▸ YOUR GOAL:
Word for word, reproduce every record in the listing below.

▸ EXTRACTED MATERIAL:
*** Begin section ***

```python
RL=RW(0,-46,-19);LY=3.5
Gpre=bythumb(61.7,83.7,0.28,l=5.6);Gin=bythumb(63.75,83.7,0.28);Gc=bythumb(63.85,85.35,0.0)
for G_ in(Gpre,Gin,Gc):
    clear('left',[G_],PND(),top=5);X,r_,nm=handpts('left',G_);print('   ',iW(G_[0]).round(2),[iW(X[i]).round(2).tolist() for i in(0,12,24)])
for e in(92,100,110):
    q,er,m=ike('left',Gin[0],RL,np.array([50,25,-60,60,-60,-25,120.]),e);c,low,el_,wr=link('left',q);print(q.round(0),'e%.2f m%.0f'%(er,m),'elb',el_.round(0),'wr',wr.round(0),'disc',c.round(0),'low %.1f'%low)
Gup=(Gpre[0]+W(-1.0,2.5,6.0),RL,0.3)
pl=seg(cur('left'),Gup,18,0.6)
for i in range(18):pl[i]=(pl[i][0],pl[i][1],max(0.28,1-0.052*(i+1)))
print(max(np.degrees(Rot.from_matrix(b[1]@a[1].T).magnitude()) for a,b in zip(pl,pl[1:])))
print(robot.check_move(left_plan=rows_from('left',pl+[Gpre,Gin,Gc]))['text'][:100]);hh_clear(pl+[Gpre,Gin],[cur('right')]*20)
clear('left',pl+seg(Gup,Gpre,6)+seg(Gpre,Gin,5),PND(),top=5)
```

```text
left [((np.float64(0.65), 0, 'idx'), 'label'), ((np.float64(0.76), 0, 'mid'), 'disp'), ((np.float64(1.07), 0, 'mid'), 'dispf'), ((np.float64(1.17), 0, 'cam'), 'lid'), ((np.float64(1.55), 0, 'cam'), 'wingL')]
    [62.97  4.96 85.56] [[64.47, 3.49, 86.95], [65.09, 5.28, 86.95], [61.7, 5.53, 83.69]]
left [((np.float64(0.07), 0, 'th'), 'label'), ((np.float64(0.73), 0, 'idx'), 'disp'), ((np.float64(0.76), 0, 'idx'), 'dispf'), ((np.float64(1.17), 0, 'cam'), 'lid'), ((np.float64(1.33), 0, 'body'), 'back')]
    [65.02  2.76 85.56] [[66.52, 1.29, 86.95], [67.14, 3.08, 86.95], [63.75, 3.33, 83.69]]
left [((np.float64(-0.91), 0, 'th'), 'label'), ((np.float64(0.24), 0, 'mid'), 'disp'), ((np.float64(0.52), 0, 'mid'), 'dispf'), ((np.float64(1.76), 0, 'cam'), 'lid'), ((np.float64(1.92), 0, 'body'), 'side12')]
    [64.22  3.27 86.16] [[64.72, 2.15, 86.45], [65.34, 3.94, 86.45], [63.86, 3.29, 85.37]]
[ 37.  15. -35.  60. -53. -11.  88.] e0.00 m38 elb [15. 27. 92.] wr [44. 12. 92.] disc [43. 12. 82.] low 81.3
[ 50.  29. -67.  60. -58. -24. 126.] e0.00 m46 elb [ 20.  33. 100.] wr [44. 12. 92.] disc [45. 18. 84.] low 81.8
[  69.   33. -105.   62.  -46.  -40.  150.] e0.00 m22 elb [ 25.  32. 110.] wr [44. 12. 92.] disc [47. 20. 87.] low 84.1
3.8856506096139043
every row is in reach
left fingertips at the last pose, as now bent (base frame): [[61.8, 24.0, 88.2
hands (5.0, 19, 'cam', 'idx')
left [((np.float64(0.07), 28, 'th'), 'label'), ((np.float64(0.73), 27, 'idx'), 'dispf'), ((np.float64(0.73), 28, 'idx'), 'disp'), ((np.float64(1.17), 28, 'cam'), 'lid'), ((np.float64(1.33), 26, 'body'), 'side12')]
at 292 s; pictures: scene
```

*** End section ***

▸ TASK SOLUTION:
```python
RL=RW(0,-46,-19);LY=3.5
Gpre=bythumb(61.7,83.7,0.28,l=5.6);Gin=bythumb(63.75,83.7,0.28);Gc=bythumb(63.85,85.35,0.0)
for G_ in(Gpre,Gin,Gc):
    clear('left',[G_],PND(),top=5);X,r_,nm=handpts('left',G_);print('   ',iW(G_[0]).round(2),[iW(X[i]).round(2).tolist() for i in(0,12,24)])
for e in(92,100,110):
    q,er,m=ike('left',Gin[0],RL,np.array([50,25,-60,60,-60,-25,120.]),e);c,low,el_,wr=link('left',q);print(q.round(0),'e%.2f m%.0f'%(er,m),'elb',el_.round(0),'wr',wr.round(0),'disc',c.round(0),'low %.1f'%low)
Gup=(Gpre[0]+W(-1.0,2.5,6.0),RL,0.3)
pl=seg(cur('left'),Gup,18,0.6)
for i in range(18):pl[i]=(pl[i][0],pl[i][1],max(0.28,1-0.052*(i+1)))
print(max(np.degrees(Rot.from_matrix(b[1]@a[1].T).magnitude()) for a,b in zip(pl,pl[1:])))
print(robot.check_move(left_plan=rows_from('left',pl+[Gpre,Gin,Gc]))['text'][:100]);hh_clear(pl+[Gpre,Gin],[cur('right')]*20)
clear('left',pl+seg(Gup,Gpre,6)+seg(Gpre,Gin,5),PND(),top=5)
```

```text
left [((np.float64(0.65), 0, 'idx'), 'label'), ((np.float64(0.76), 0, 'mid'), 'disp'), ((np.float64(1.07), 0, 'mid'), 'dispf'), ((np.float64(1.17), 0, 'cam'), 'lid'), ((np.float64(1.55), 0, 'cam'), 'wingL')]
    [62.97  4.96 85.56] [[64.47, 3.49, 86.95], [65.09, 5.28, 86.95], [61.7, 5.53, 83.69]]
left [((np.float64(0.07), 0, 'th'), 'label'), ((np.float64(0.73), 0, 'idx'), 'disp'), ((np.float64(0.76), 0, 'idx'), 'dispf'), ((np.float64(1.17), 0, 'cam'), 'lid'), ((np.float64(1.33), 0, 'body'), 'back')]
    [65.02  2.76 85.56] [[66.52, 1.29, 86.95], [67.14, 3.08, 86.95], [63.75, 3.33, 83.69]]
left [((np.float64(-0.91), 0, 'th'), 'label'), ((np.float64(0.24), 0, 'mid'), 'disp'), ((np.float64(0.52), 0, 'mid'), 'dispf'), ((np.float64(1.76), 0, 'cam'), 'lid'), ((np.float64(1.92), 0, 'body'), 'side12')]
    [64.22  3.27 86.16] [[64.72, 2.15, 86.45], [65.34, 3.94, 86.45], [63.86, 3.29, 85.37]]
[ 37.  15. -35.  60. -53. -11.  88.] e0.00 m38 elb [15. 27. 92.] wr [44. 12. 92.] disc [43. 12. 82.] low 81.3
[ 50.  29. -67.  60. -58. -24. 126.] e0.00 m46 elb [ 20.  33. 100.] wr [44. 12. 92.] disc [45. 18. 84.] low 81.8
[  69.   33. -105.   62.  -46.  -40.  150.] e0.00 m22 elb [ 25.  32. 110.] wr [44. 12. 92.] disc [47. 20. 87.] low 84.1
3.8856506096139043
every row is in reach
left fingertips at the last pose, as now bent (base frame): [[61.8, 24.0, 88.2
hands (5.0, 19, 'cam', 'idx')
left [((np.float64(0.07), 28, 'th'), 'label'), ((np.float64(0.73), 27, 'idx'), 'dispf'), ((np.float64(0.73), 28, 'idx'), 'disp'), ((np.float64(1.17), 28, 'cam'), 'lid'), ((np.float64(1.33), 26, 'body'), 'side12')]
at 292 s; pictures: scene
```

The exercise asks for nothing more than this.